I cannot believe you've changed your stripes so easily.

What's up Doc?

S.Simon


"Capetanios Oz Twin" wrote in message . ..

OSAMA BIN LADEN and Saddam Hussein had an operational
relationship from the early 1990s to 2003 that involved training in
explosives and weapons of mass destruction, logistical support for terrorist
attacks, al Qaeda training camps and safe haven in Iraq, and Iraqi financial
support for al Qaeda--perhaps even for Mohamed Atta--according to a top
secret U.S. government memorandum obtained by THE WEEKLY STANDARD.

The memo, dated October 27, 2003, was sent from Undersecretary
of Defense for Policy Douglas J. Feith to Senators Pat Roberts and Jay
Rockefeller, the chairman and vice chairman of the Senate Intelligence
Committee. It was written in response to a request from the committee as
part of its investigation into prewar intelligence claims made by the
administration. Intelligence reporting included in the 16-page memo comes
from a variety of domestic and foreign agencies, including the FBI, the
Defense Intelligence Agency, the Central Intelligence Agency, and the
National Security Agency. Much of the evidence is detailed, conclusive, and
corroborated by multiple sources. Some of it is new information obtained in
custodial interviews with high-level al Qaeda terrorists and Iraqi
officials, and some of it is more than a decade old. The picture that
emerges is one of a history of collaboration between two of America's most
determined and dangerous enemies.

According to the memo--which lays out the intelligence in 50
numbered points--Iraq-al Qaeda contacts began in 1990 and continued through
mid-March 2003, days before the Iraq War began. Most of the numbered
passages contain straight, fact-based intelligence reporting, which in
some cases includes an evaluation of the credibility of the
source.
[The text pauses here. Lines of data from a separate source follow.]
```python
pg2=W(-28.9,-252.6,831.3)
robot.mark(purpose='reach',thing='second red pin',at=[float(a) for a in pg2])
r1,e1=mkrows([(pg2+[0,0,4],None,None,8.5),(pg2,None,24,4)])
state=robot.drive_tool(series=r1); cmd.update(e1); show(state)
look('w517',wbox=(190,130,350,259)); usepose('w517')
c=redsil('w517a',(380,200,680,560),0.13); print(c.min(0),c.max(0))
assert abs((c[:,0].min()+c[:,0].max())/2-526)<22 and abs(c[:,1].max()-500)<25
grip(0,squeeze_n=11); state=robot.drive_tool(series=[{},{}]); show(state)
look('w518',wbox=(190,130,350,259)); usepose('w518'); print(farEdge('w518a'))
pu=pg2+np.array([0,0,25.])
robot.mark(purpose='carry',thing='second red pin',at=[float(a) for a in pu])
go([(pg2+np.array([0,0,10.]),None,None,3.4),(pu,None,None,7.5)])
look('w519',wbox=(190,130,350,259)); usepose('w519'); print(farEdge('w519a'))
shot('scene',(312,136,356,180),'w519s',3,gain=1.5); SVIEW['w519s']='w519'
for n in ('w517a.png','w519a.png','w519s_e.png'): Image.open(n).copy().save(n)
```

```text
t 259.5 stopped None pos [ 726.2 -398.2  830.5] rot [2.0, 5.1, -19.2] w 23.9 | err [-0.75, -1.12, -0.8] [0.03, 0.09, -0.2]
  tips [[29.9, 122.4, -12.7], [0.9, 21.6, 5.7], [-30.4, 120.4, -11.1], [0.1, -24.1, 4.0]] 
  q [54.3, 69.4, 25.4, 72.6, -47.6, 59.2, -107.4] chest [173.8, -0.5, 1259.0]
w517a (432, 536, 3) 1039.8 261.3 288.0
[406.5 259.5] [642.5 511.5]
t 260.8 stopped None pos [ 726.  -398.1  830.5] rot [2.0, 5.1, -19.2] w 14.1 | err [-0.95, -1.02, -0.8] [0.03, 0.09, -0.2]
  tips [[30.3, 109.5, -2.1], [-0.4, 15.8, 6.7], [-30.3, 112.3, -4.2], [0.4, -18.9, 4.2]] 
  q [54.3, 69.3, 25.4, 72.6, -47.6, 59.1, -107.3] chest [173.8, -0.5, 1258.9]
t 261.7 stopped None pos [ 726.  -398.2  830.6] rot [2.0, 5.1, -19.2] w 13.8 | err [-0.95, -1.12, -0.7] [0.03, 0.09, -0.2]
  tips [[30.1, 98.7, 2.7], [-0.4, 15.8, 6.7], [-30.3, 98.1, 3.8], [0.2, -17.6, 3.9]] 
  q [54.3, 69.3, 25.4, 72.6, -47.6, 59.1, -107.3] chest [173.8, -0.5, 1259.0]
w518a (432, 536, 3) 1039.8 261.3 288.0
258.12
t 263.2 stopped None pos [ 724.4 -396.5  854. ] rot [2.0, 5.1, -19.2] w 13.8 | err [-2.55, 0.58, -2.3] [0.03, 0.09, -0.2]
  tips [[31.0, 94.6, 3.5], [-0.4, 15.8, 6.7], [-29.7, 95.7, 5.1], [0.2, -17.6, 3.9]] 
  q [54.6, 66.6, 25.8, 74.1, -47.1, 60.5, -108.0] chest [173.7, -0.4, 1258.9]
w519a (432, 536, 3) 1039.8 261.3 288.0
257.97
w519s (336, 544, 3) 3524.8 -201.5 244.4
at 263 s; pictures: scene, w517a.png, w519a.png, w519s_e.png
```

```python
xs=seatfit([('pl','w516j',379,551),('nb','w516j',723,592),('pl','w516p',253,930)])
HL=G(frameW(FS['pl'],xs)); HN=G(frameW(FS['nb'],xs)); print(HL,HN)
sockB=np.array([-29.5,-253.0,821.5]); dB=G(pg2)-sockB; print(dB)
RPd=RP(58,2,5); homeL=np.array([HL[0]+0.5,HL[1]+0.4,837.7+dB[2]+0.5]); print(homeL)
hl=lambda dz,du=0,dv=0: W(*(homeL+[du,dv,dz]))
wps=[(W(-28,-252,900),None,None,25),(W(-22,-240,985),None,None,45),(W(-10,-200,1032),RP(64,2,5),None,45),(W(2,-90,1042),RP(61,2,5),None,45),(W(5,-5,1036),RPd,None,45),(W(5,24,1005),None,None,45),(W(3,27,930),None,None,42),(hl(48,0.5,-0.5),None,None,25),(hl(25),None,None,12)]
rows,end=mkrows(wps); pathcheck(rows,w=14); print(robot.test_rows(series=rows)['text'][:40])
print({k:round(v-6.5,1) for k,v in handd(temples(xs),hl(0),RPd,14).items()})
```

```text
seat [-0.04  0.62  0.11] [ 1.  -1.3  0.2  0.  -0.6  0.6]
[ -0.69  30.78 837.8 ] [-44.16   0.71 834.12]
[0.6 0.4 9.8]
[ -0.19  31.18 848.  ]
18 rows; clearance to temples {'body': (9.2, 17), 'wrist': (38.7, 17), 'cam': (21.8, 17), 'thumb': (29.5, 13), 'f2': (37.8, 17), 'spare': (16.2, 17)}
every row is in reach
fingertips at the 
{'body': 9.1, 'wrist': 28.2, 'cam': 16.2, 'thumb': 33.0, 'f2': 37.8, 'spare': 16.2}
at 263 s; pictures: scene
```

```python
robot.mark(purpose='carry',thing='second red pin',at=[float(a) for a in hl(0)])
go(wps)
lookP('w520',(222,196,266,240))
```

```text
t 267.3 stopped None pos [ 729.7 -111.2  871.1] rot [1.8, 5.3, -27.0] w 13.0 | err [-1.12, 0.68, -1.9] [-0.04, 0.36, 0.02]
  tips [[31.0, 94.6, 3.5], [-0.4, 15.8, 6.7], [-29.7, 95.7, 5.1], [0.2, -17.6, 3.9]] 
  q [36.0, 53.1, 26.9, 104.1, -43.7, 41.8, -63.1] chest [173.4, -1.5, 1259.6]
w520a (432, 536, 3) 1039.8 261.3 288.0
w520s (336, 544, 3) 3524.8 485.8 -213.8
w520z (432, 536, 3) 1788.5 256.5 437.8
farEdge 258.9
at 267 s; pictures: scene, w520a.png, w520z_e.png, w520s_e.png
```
This reporting is often followed by commentary and analysis.

The relationship began shortly before the first Gulf War.
According to reporting in the memo, bin Laden sent "emissaries to Jordan in
1990 to meet with Iraqi government officials." At some unspecified point in
1991, according to a CIA analysis, "Iraq sought Sudan's assistance to
establish links to al Qaeda." The outreach went in both directions.
According to 1993 CIA reporting cited in the memo, "bin Laden wanted to
expand his organization's capabilities through ties with Iraq."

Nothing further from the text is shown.